善玉菌が減ってしまう原因は加齢やストレス、抗生物質の服用などいろいろありますが、
食生活も大きく影響します。
そのため、腸内環境を整えて免疫力を上げるには、
免疫細胞や善玉菌がよろこぶ栄養素を十分に摂取することが大切です。
免疫力を上げる栄養素・食材
免疫細胞や善玉菌を活発化させ、免疫力を上げる栄養素は、ビタミン(B、C、A、E)、ミネラル、タンパク質などです。

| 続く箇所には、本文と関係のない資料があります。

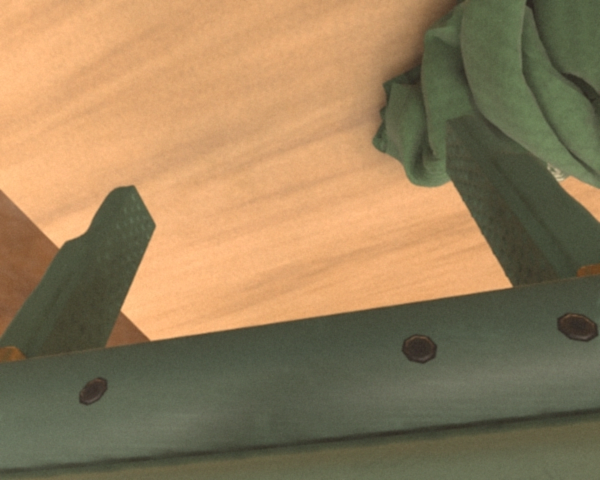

これらの栄養素が豊富な食材には、以下のようなものがあります。
- ビタミンB:卵、納豆、乳製品、レバーなど
- ビタミンC:柑橘類、野菜など
- ビタミンA:卵、チーズ、緑黄色野菜など
- ビタミンE:ナッツ類、かぼちゃ、アボカドなど
- ミネラル:するめ、鰹節、牡蠣、ココアなど
- タンパク質:卵、乳製品、肉類、魚介類、大豆など
④よく笑う
免疫力を上げるための1番簡単な方法は、よく笑うことです。
笑うと副交感神経が優位になって体がリラックスしますし、
ストレス解消にも役立ちます。
また、IgA抗体という体内に侵入してきた異物にくっついて無力化する
免疫物質があるのですが、笑うと体内のIgA濃度が上昇し、
免疫を高めるという研究結果もあります。
作り笑いでもIgA濃度が上昇するといわれているので、
ストレスがたまっていたり、体調が悪かったりして心から笑えないときは、
笑顔だけでも作ってみてくださいね。